Taking inspiration from Samuel L. Jackson, I thought perhaps a few expletives would help to save me from my journey to overcommitment and eventual, inevitable failure. Can I make a list of things I need to do? Can I cry out about how absolutely swamped I am? Just once?? I know I HATE it when other people do this, and I can’t believe I’m going to be one of THOSE people, but please just indulge me for a second here; I think it may actually make me feel better.
My to do list (a subset):
- organize f-ing career fair banquet
- magically convince grad students that they should care enough to serve on the institute committee on radioactivity
- update uva club of boston calendar (which btw is 2 months out of date, with no one to blame but me)
- go put on a happy face and meet & greet freshmen who arrived a week early
- go put on a happy face and meet & greet the parents of freshmen who either love me or hate me or love to hate me
- go put on a happy face and meet & greet returning upperclassmen who arrived early planning to talk to the freshmen when they eventually get here only to find that the freshmen are already here
- damage control damage control damage control
- write a speech to deliver to ogle-eyed new DMSE grad students to welcome them to the institute because obviously, i’m the expert on why one should love this place. obviously.

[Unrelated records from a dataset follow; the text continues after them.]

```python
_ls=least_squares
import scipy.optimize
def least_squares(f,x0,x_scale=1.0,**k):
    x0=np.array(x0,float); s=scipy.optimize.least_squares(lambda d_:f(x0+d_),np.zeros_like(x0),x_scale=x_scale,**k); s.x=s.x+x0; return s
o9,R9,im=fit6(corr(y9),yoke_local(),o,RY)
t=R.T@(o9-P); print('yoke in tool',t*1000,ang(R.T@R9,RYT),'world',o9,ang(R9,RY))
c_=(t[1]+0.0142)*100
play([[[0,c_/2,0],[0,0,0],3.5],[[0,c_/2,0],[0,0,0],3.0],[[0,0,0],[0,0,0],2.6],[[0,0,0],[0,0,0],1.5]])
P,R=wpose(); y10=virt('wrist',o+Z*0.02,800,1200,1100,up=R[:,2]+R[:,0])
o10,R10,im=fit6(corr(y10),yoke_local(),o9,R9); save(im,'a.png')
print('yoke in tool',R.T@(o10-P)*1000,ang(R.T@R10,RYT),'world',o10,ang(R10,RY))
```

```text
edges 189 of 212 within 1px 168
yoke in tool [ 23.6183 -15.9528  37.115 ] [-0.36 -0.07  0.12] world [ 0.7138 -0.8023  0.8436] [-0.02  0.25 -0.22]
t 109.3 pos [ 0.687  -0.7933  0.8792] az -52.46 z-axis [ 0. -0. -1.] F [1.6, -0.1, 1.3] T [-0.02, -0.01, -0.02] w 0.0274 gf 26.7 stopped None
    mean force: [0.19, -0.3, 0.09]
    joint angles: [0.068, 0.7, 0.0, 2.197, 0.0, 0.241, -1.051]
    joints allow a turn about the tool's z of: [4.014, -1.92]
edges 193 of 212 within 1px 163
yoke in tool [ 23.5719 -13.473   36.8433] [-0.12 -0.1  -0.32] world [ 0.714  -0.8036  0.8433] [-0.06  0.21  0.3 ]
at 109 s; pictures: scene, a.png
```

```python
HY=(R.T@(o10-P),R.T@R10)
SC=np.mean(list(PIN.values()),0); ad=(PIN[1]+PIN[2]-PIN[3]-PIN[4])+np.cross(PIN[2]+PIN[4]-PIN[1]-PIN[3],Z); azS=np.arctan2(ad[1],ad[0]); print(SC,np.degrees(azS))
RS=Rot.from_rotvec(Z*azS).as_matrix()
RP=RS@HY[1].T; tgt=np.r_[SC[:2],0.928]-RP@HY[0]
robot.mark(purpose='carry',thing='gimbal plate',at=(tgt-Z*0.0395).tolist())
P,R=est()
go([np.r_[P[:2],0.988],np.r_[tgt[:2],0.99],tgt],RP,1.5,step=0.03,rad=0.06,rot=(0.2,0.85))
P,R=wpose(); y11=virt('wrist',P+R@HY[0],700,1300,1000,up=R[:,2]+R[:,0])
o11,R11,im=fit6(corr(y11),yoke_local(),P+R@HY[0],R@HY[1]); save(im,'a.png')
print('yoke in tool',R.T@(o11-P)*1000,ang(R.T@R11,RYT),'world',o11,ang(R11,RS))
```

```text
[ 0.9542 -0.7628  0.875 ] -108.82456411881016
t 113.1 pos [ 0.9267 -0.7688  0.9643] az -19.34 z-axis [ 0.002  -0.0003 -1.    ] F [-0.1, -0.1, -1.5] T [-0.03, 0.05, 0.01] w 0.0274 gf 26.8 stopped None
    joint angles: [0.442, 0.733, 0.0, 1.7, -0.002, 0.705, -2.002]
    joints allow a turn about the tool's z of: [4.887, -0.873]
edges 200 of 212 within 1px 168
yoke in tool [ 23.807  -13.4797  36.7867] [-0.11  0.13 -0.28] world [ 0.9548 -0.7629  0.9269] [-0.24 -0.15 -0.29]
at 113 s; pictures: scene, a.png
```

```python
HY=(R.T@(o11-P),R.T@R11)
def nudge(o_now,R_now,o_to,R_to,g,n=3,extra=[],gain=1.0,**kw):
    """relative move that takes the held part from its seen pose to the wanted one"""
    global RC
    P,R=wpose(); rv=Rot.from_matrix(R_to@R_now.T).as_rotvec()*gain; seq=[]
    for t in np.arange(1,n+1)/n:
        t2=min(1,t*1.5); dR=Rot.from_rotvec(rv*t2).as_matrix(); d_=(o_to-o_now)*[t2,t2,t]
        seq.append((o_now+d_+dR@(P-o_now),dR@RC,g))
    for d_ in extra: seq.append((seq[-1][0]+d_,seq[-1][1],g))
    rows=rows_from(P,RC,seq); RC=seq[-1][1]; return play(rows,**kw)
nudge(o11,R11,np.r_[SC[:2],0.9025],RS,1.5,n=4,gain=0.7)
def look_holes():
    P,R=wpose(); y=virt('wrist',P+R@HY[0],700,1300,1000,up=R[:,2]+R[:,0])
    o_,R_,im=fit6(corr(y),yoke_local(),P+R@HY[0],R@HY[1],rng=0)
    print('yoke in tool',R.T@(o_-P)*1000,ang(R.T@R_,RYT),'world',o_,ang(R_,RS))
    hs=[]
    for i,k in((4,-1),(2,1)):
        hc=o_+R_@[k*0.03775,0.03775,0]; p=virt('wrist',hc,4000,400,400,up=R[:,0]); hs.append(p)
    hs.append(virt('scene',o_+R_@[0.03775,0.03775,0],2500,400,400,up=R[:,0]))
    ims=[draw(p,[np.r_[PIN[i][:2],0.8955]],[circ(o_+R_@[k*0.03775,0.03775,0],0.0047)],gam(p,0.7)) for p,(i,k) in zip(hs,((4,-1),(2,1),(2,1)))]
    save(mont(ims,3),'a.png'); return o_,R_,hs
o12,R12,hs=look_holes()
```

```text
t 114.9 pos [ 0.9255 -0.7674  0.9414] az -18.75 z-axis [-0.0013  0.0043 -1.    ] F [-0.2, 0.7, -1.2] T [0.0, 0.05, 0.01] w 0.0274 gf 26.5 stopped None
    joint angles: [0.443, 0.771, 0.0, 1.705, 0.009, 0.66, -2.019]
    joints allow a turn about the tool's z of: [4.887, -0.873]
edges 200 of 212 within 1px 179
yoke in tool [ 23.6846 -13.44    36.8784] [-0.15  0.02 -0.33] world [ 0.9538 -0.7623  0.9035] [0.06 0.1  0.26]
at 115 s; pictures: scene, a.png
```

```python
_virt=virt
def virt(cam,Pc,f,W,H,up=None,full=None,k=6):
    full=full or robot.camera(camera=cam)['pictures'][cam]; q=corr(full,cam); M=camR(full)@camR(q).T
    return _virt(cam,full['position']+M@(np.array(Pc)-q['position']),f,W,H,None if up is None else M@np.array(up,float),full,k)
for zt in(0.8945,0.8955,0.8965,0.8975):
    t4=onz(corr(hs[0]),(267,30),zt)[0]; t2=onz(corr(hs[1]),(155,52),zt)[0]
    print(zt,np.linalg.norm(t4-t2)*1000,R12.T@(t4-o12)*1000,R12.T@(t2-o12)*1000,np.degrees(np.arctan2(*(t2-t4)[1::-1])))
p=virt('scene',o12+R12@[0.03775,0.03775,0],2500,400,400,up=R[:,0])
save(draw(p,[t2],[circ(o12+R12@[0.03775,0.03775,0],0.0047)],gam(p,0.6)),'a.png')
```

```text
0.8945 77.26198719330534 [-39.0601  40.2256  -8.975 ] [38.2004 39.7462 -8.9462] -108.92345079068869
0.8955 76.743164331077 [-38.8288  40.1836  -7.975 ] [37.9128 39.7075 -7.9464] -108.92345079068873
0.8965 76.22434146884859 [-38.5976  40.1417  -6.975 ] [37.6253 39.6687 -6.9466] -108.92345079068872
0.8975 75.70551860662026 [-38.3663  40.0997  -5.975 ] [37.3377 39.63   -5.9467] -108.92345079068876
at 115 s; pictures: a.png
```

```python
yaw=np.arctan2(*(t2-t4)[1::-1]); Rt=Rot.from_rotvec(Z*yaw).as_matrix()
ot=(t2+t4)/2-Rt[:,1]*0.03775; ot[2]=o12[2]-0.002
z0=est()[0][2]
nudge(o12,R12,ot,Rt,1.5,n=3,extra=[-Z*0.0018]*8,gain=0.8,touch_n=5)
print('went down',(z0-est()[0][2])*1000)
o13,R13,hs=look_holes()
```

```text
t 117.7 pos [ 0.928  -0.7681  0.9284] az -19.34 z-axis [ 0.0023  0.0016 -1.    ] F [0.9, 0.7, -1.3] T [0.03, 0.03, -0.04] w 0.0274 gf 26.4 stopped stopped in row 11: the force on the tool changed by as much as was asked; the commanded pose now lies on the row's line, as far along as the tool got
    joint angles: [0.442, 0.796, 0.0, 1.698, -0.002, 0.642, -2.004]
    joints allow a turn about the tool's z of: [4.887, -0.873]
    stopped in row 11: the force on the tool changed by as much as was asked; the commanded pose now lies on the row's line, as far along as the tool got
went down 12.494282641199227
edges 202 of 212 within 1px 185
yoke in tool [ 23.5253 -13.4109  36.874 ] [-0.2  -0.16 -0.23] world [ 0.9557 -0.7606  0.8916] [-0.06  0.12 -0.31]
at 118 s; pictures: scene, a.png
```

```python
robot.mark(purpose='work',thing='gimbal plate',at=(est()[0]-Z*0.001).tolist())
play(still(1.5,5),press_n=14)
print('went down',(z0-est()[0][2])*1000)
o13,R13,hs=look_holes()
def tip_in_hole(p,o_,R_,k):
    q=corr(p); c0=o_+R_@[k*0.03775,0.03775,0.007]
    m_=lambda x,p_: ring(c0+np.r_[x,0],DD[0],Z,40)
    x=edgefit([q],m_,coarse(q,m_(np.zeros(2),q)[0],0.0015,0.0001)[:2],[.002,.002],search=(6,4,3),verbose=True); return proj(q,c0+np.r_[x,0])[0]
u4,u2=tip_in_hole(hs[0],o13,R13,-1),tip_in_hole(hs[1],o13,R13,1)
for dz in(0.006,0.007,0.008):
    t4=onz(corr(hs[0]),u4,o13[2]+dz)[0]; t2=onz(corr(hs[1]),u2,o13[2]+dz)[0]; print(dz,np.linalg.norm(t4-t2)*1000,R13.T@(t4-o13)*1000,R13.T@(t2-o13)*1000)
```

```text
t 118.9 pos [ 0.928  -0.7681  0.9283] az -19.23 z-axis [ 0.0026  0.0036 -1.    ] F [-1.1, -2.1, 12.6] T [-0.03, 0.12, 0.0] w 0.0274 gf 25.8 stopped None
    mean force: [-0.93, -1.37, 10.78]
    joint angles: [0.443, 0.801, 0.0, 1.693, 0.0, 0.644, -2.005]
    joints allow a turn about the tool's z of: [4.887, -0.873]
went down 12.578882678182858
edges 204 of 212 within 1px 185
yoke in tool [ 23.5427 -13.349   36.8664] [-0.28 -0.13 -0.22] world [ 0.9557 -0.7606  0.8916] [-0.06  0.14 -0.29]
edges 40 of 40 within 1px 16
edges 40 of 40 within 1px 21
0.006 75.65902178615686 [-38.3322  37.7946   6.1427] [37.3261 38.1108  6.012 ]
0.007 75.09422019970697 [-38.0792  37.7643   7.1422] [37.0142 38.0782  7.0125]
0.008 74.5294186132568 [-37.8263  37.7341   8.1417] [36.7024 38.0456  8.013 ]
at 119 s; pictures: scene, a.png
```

- take on the world of the GSC because all the other officers skipped town
- redo campus tour path, not to mention twisting arms & legs of friends to get them to be tour guides
- write an article for the GSN about my identity crisis of being american, chinese, 23, near-sighted, not deaf, not mute, not ovulating, and not accepting booty calls
- somehow actually spend some time in lab so I can perform a miracle, bring my stupid finicky dead cells back to life, prepare a thesis proposal, convince my committee that I am a worthwhile student to have around, and then actually try to graduate before I turn 93
It is also 1 am, and I am still in lab, waiting for my 500,000 mls of FBS to thaw. Maybe my problem #1 is that I should stop blogging and actually do some work. My problem #2 is that I should cut off all contact with the outside world while I write and prepare my thesis proposal. My problem #3 is not having enough time for myself, which I would argue precedes all the other problems.
On top of all of this, I wish I would stop getting emails asking if I want to “come over and watch a movie” … more on this later maybe after I sleep on it.
*EDIT/ADDITION*: it is now 2:30am; i am getting ready to leave lab, but not without incident:
1) I broke the pipet in our lab hood. I can’t fix it because i can’t find the needed part, so people will be greeted with a “sorry, it’s broken” note tomorrow morning. go me.
2) I think I just sent an email to a list that contains all grad students at MIT. I unintentionally used my own personal email account instead of the GSC’s. I may have done this multiple times. I’m not entirely sure, which makes the situation even stickier.
3) I am a mess, and I need to stop blogging, go home, and go to bed.